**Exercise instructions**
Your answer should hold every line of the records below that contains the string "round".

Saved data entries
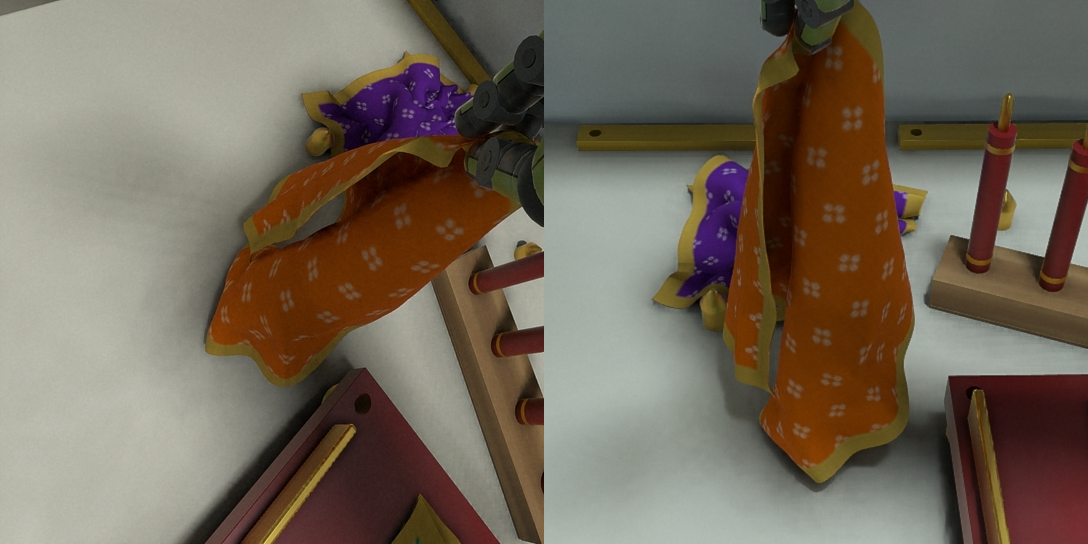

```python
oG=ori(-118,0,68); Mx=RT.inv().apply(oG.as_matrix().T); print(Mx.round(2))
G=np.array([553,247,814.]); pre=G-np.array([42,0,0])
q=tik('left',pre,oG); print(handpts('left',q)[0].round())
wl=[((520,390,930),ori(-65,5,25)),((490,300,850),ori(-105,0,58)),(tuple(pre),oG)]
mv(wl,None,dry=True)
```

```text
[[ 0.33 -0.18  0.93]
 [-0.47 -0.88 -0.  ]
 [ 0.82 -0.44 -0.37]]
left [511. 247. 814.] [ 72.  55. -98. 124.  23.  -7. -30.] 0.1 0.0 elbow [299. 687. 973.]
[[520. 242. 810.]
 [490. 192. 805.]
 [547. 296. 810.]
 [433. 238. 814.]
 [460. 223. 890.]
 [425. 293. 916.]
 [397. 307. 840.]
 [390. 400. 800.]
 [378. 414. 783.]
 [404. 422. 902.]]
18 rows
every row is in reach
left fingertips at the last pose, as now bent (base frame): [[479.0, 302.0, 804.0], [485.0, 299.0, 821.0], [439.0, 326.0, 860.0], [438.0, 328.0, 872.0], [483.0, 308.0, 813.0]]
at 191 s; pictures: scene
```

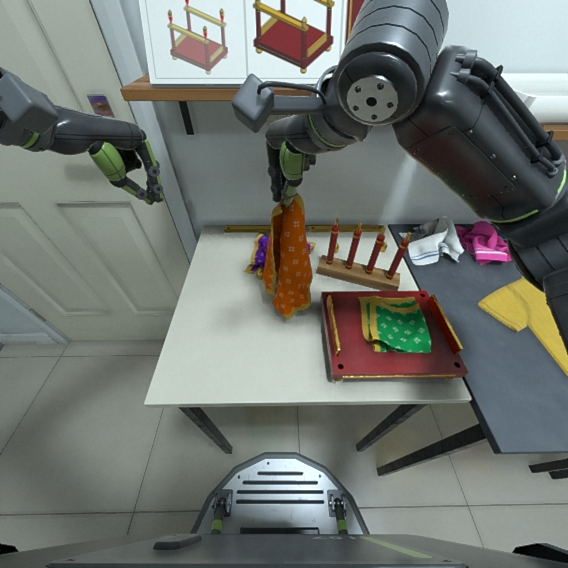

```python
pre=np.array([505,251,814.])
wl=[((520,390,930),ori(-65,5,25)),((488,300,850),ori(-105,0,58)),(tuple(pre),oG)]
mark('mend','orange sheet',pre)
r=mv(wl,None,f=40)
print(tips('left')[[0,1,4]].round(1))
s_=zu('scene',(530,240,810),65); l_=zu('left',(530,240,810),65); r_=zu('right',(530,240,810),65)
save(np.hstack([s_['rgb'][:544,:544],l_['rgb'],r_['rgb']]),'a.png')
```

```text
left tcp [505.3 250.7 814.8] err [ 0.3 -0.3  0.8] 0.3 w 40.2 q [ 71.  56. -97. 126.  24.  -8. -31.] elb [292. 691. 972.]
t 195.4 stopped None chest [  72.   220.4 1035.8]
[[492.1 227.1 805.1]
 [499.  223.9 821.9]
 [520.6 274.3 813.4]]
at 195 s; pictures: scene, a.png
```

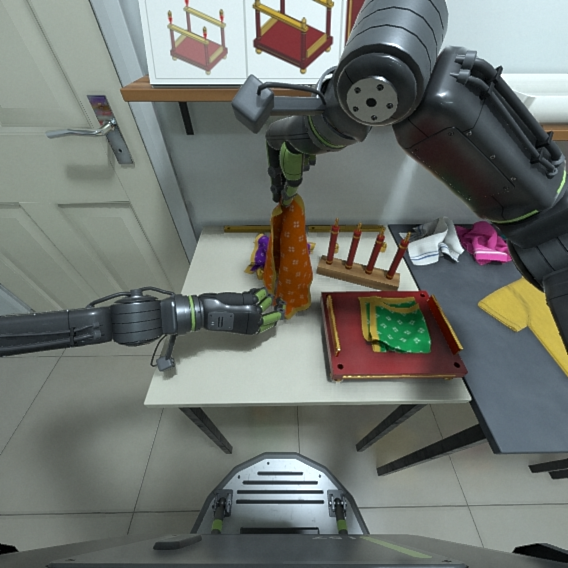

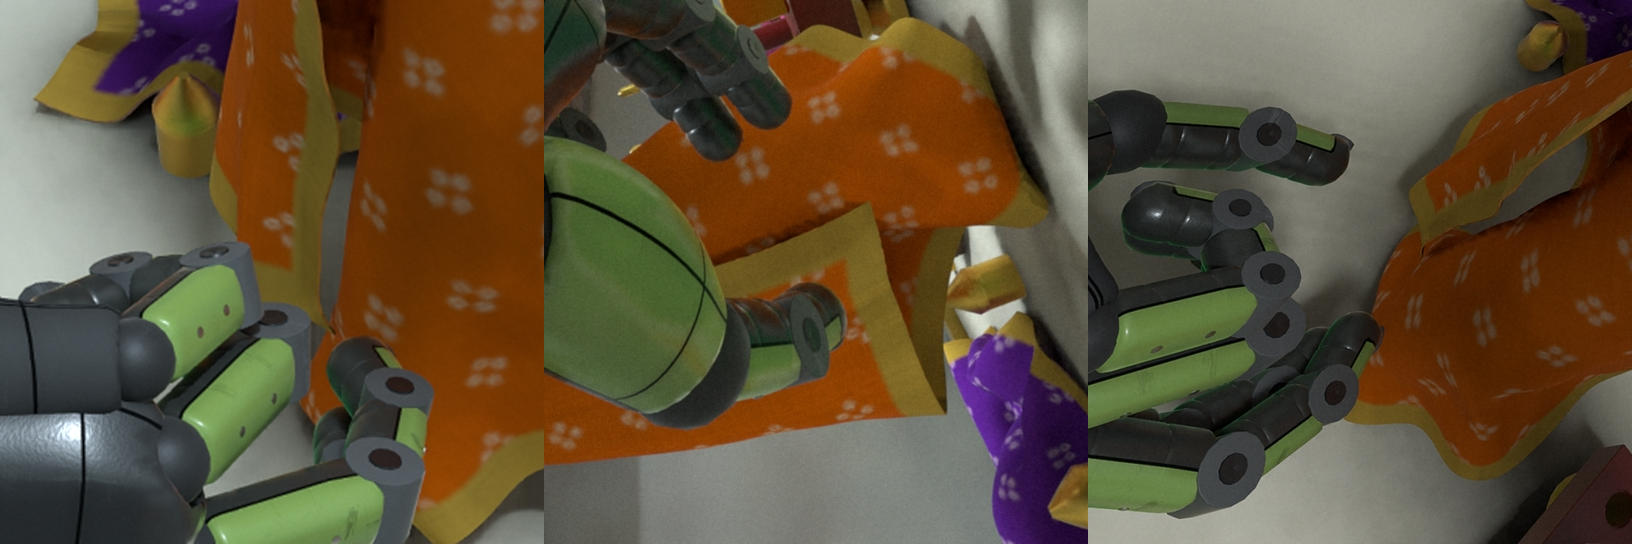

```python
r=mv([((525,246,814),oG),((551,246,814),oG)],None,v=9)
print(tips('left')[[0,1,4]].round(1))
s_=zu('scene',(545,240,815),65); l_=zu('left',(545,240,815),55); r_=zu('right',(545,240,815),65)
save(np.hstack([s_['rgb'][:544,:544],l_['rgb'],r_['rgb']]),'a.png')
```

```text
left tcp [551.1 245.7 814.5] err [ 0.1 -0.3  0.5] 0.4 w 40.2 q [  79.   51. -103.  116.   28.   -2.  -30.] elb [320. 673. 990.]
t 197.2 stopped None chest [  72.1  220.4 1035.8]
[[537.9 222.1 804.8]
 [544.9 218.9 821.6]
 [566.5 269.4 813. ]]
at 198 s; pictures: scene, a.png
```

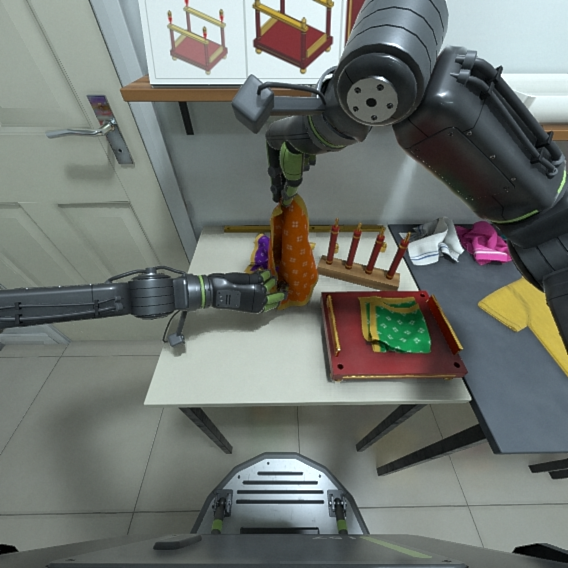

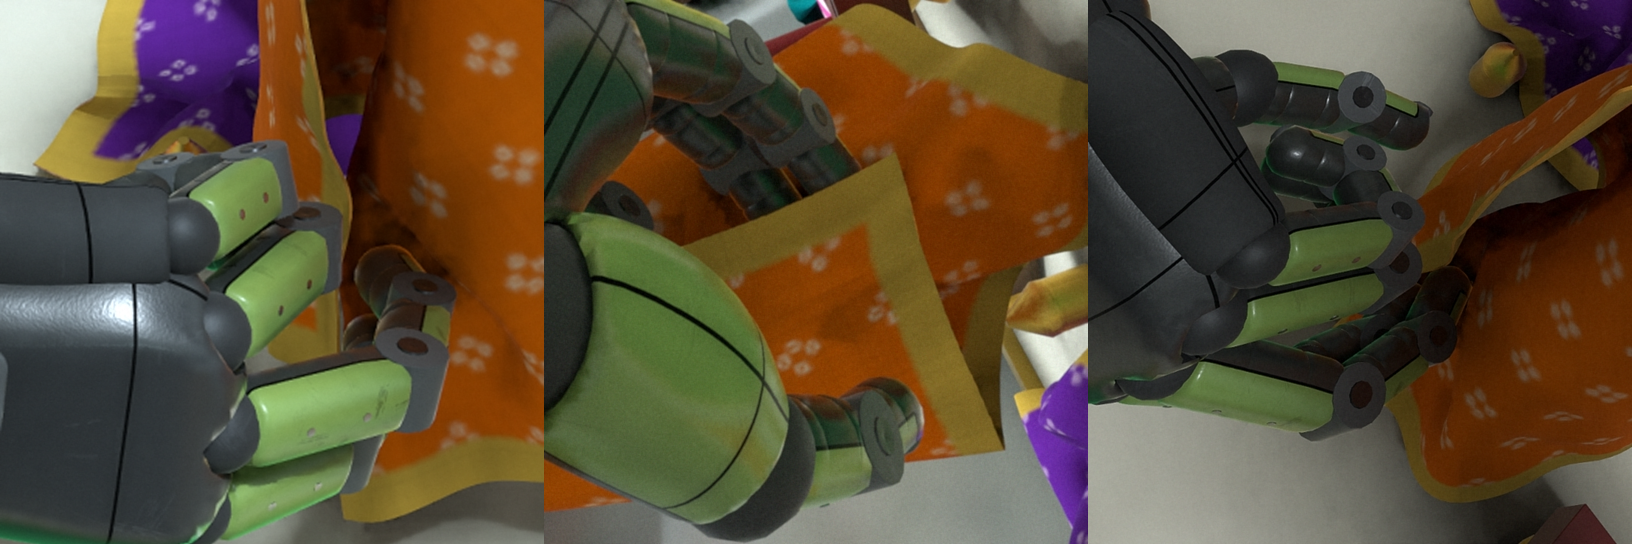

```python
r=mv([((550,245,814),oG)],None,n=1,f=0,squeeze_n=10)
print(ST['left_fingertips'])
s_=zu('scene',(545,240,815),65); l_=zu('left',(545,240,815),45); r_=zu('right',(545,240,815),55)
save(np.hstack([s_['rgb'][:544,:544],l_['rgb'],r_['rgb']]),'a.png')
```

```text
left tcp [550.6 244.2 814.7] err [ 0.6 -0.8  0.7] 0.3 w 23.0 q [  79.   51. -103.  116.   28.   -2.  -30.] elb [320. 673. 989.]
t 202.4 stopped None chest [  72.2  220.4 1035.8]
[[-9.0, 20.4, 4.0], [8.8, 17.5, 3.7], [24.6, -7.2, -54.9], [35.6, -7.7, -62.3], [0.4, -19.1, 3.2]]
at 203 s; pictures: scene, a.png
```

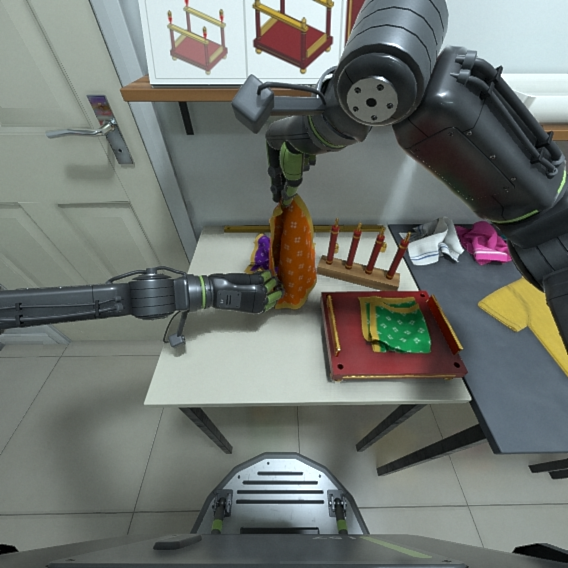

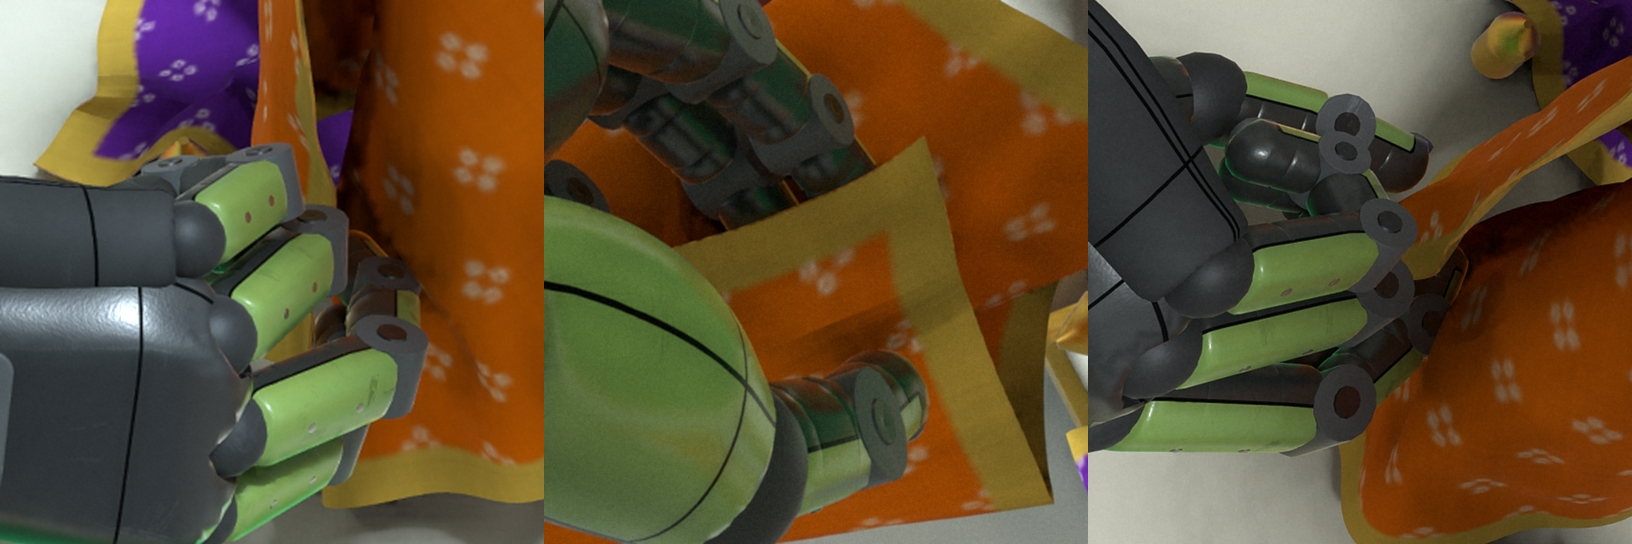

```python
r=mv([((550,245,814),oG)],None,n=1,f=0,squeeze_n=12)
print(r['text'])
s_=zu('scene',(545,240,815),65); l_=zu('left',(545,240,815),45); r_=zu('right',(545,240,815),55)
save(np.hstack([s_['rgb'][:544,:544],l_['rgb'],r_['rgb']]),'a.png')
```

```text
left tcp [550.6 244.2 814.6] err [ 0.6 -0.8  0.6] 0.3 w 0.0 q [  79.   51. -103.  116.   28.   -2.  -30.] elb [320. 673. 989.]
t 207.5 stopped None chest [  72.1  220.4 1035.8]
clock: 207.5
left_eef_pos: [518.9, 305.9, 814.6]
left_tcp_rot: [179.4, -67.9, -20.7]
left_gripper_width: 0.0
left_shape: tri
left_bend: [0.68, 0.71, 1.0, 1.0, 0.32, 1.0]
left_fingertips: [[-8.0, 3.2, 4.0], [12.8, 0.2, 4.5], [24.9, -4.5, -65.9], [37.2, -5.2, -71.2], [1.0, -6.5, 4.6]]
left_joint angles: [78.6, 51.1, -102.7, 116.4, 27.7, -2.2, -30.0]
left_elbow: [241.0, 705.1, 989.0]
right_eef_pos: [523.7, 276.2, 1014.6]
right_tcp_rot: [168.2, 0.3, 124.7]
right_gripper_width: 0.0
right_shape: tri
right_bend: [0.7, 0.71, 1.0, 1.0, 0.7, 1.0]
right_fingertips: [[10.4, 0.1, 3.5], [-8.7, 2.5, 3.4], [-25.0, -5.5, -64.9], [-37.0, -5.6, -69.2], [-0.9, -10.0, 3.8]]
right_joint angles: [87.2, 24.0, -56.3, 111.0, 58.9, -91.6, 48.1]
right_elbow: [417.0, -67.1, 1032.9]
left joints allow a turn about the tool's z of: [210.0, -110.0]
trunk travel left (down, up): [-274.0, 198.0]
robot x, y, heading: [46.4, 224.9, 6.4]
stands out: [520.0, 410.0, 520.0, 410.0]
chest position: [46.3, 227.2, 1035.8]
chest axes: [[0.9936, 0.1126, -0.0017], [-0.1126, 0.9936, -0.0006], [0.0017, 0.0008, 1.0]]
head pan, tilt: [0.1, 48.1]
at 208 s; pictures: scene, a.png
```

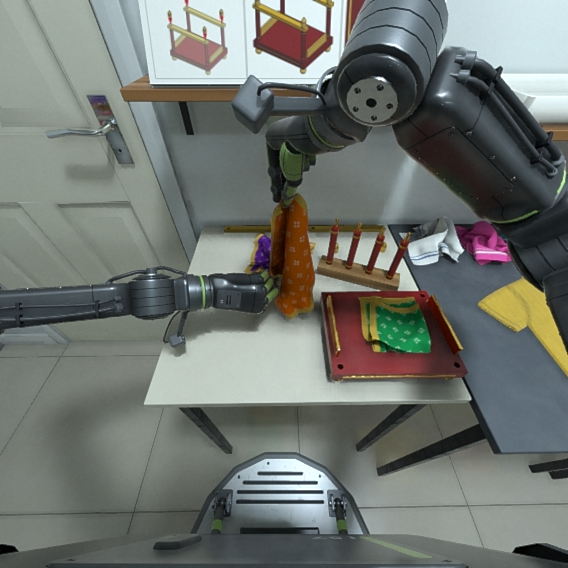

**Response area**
oG=ori(-118,0,68); Mx=RT.inv().apply(oG.as_matrix().T); print(Mx.round(2))
q=tik('left',pre,oG); print(handpts('left',q)[0].round())
print(tips('left')[[0,1,4]].round(1))
print(tips('left')[[0,1,4]].round(1))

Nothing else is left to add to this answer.